Avro Anson Mk.I LT184 of 7 Air Observer School, flew into Mynedd Perfedd on the 4th / 5th October 1943
Avro Anson Mk.I LT116 of 9 (O)AFU flew into Mynedd Perfedd on the 8th June 1944
The accidents that befell these two aircraft occurred nearly one year apart, however the proximity of the two crash sites to each other prevents positive identification of either site, especially as they came from the same production block at Yeadon. However there are identical parts from three undercarriage units on the hill which allowed us to determine that we had found the crash sites of both aircraft and not just wide scatter from a single aircraft. There are two distinct wreckage trails with some degree of scatter on the scree in between.
|John George Shepherd||Sergeant||Pilot||Killed|
|Edwin John Keightley||Sergeant||Wireless Operator / Air Gunner||Killed|
|John Chrystal||Leading Aircraftman||Navigator (U/T)||Killed|
|John Thomas Key||Leading Aircraftman||Navigator (U/T)||Killed|
|Peter Selwood Sullivan||Flight Sergeant RAAF||Pilot||Killed|
|Malcolm James Mott||Flying Officer RAAF||Navigator||Killed|
|William Donald Nelson McKessock||Flying Officer RCAF||Air Bomber||Killed|
|Harold Jackson Fletcher||Warrant Officer RAAF||Wireless Operator||Killed|
|Leonard John Pearce||Sergeant RAFVR||Wireless Operator||Killed|
The first aircraft to crash on Mynedd Perfedd, LT184, was on a navigation exercise from Bishops Court, in Northern Ireland, when it crashed high on Mynedd Perfedd killing all onboard. The crash was reported to the Mountain Rescue Service at Llandwrog at 00:15 on the 5th October.

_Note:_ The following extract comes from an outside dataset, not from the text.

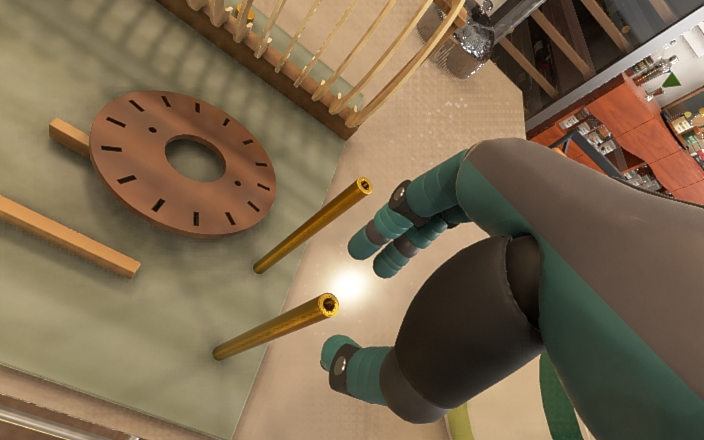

At first the report was treated cautiously as no aircraft had been reported missing in the area and the Royal Observer Corps had not reported any plots in the North Wales region. A report came through from Bishops Court informing Llandwrog that one of their aircraft was missing, at around the same time a message was received from Wigtown which stated that they too were missing an Anson.
The MRT set up base at Maes Caradoc in the Nant Ffrancon pass and proceeded up onto Mynydd Perfedd, at 04:00 they heard the sound of metallic wreckage falling from the cliffs, a search of which was carried out but nothing was seen. The team then returned to the foot of the mountain to wait until day break before continuing the search. They returned at 06:30 and had located the crash site by 09:30 and the crash site was confirmed to be that of the missing aircraft from Bishops Court. The bodies of the 4 crew were brought down following some difficulty in extracting them from the twisted wreckage and the MRT returned to Llandwrog at 16:30 the same day.

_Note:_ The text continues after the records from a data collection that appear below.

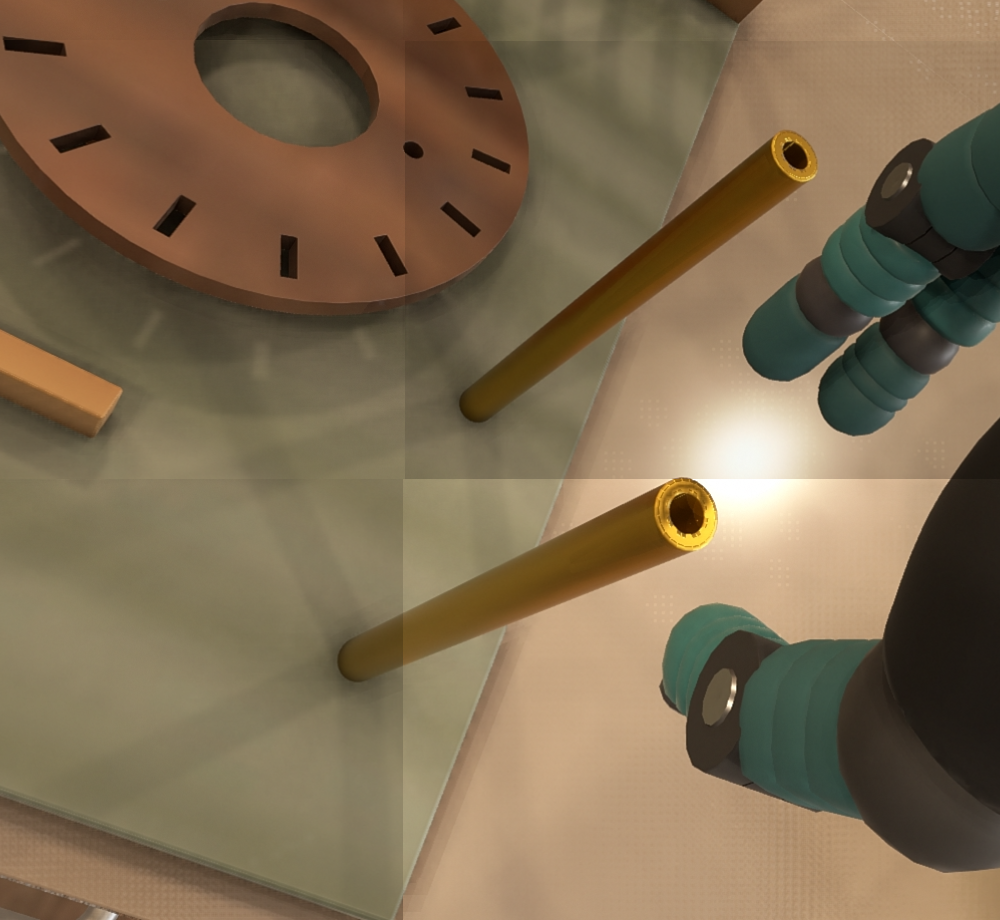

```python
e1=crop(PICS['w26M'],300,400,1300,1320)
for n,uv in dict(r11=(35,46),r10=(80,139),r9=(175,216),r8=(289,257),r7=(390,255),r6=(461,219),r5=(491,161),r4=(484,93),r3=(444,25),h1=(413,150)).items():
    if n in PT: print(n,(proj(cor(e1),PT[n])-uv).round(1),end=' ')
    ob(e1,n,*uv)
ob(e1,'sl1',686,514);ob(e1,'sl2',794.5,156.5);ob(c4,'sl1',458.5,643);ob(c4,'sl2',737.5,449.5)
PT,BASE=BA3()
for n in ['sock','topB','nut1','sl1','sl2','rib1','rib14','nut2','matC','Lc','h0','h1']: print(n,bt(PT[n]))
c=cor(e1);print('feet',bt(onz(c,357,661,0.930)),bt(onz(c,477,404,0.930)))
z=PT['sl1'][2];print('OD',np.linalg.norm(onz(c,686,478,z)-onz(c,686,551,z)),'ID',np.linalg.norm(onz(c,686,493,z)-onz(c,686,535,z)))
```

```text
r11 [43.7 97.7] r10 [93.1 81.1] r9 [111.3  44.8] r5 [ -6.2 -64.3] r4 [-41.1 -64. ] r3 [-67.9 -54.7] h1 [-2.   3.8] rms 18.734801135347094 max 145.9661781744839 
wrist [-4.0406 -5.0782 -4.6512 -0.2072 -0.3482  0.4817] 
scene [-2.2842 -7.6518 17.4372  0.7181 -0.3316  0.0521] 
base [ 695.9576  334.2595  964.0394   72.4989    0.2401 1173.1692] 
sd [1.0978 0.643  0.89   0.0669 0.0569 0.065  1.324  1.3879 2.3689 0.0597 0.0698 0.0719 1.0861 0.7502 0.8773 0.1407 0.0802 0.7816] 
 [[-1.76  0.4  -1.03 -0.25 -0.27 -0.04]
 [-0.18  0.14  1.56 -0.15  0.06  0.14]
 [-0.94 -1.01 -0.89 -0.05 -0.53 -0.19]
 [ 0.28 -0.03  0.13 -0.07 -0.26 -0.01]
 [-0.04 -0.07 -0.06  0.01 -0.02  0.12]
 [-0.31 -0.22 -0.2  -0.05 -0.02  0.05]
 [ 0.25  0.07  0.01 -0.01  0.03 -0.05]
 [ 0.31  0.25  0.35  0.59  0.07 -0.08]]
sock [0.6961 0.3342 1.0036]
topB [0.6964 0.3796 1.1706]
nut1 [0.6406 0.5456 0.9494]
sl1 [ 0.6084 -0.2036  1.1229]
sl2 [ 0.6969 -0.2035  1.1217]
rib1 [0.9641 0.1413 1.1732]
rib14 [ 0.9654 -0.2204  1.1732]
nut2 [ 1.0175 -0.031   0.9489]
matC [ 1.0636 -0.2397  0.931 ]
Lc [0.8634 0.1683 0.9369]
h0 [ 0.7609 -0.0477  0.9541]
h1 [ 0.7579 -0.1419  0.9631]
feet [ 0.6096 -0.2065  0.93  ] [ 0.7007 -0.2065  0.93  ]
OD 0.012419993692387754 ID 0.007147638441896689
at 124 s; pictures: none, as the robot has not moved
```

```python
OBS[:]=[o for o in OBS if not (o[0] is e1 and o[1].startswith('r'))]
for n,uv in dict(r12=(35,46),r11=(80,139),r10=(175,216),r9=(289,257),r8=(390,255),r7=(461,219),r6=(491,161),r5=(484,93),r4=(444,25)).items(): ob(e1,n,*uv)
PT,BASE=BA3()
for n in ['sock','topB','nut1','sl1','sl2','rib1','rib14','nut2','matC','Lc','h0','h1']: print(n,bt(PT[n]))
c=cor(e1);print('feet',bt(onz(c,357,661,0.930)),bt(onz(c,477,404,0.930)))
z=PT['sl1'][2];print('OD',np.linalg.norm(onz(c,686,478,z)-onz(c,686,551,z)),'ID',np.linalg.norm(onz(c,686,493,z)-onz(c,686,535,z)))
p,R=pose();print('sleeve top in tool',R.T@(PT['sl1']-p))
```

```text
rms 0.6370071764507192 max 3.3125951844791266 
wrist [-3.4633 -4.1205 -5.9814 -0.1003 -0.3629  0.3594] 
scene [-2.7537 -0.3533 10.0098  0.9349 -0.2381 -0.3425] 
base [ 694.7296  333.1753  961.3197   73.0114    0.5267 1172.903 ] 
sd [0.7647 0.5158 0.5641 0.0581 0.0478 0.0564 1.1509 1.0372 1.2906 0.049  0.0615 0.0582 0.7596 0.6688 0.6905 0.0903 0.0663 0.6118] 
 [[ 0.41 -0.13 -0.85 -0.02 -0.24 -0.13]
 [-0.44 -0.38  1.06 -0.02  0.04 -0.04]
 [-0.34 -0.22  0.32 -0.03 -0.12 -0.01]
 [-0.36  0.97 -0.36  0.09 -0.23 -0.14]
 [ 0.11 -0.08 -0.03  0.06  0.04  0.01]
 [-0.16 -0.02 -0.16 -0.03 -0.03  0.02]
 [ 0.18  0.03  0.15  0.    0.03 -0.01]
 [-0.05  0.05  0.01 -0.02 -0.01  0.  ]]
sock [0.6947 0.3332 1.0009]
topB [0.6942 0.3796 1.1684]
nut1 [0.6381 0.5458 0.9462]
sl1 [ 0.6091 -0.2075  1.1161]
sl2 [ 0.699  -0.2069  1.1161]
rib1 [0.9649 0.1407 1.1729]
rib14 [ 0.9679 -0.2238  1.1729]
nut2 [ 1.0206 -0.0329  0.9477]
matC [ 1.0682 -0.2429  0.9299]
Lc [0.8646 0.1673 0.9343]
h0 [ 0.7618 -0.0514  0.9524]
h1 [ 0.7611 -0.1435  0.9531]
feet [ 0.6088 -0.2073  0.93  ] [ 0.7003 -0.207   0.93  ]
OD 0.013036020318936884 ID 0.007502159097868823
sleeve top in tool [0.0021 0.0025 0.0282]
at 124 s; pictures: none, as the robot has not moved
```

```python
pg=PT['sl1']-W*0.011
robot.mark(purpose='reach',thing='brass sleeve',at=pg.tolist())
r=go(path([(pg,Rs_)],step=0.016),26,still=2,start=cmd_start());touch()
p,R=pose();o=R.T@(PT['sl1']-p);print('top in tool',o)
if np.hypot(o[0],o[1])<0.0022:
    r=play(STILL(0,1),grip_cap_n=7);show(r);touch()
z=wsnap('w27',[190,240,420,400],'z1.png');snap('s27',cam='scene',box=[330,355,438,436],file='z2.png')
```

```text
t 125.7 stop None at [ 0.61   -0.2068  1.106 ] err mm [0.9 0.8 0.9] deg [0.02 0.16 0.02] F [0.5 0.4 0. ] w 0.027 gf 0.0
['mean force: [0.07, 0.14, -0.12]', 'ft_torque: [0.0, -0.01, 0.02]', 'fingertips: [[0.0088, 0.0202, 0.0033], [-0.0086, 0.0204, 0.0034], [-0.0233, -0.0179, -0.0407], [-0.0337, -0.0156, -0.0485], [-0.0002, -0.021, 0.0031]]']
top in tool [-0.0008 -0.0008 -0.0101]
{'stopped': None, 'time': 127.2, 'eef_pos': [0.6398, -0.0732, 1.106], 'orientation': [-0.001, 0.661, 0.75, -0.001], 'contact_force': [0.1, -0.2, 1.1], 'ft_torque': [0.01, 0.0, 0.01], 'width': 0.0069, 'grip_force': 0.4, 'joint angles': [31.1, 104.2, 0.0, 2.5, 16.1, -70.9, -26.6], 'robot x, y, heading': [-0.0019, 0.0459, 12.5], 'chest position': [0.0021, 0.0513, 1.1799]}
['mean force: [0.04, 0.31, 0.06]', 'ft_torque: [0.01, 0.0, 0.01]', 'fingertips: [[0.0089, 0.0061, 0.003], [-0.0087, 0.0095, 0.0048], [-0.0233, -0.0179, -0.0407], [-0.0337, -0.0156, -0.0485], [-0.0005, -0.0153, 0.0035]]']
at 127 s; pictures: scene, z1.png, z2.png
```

The second aircraft to come to grief on Mynydd Perfedd, LT116, was based locally at Llandwrog near Caernarfon, this aircraft was on a similar exercise to LT184 when it flew into the same area of the mountain that LT184 had struck several months earlier, this time with the loss of five crew. The crash had been heard by a farmer who lived in the bottom of the valley at 04:00 he then reported it to the local Police. The RAF MRT from Llandwrog proceeded to Maes Caradoc and climbed up onto the mountain, on this occasion they quickly located the site and had returned to base for 16:00.
The Operations Record Book for No.9 (O)AFU records that LT116 was badly broken up but there were no signs of a fire having occurred after the crash. Based on this alone it would possibly mean that LT116 is likely to be the western of the two wreckage trails. However this is unlikely, especially given how quickly the crash site was found, less than 3 hours after the MRT had been called, and that it was fairly accessible would suggest the eastern of the trails, we were able to follow it up much further than the other trail. LT184 was recorded as being in a gully on the cliff face and it took two separate searches to locate which suggests that it is the western of the two crash sites. Edward Doylerush also came to this conclusion in Legend of Llandwrog.
Below are photographs from the first (eastern) wreckage trail.
Below are photographs from the second distinct wreckage trail, to the west of the first.
The Commonwealth members of crew from LT116 were buried at Chester (Blacon) Cemetery, while all of the British casualties were buried at various cemeteries throughout the UK.